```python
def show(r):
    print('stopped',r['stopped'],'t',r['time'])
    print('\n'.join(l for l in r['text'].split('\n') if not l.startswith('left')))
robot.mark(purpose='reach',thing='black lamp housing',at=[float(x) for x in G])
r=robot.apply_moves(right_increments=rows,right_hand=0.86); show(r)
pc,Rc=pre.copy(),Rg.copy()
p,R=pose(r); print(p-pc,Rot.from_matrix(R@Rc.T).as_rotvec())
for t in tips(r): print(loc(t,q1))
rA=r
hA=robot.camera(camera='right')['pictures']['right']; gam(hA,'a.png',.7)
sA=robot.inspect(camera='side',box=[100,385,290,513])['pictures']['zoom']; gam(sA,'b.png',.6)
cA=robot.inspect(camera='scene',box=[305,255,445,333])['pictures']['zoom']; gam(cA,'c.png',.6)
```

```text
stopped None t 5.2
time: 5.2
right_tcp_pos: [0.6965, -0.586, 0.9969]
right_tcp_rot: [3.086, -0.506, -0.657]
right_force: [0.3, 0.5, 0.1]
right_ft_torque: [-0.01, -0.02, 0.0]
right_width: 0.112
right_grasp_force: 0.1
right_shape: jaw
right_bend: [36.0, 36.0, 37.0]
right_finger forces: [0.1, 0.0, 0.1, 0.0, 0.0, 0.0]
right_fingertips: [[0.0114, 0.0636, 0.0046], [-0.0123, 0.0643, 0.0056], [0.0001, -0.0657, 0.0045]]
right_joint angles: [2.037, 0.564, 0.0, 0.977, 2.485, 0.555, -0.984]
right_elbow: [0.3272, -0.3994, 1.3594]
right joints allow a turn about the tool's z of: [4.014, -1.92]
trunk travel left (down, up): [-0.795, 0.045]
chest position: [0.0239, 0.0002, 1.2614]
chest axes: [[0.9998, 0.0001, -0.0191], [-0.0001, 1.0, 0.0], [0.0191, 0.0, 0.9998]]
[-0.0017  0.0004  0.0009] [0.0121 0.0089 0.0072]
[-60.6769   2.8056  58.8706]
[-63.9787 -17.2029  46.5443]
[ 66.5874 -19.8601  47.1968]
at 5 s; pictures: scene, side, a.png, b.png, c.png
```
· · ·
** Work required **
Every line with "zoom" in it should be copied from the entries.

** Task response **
sA=robot.inspect(camera='side',box=[100,385,290,513])['pictures']['zoom']; gam(sA,'b.png',.6)
cA=robot.inspect(camera='scene',box=[305,255,445,333])['pictures']['zoom']; gam(cA,'c.png',.6)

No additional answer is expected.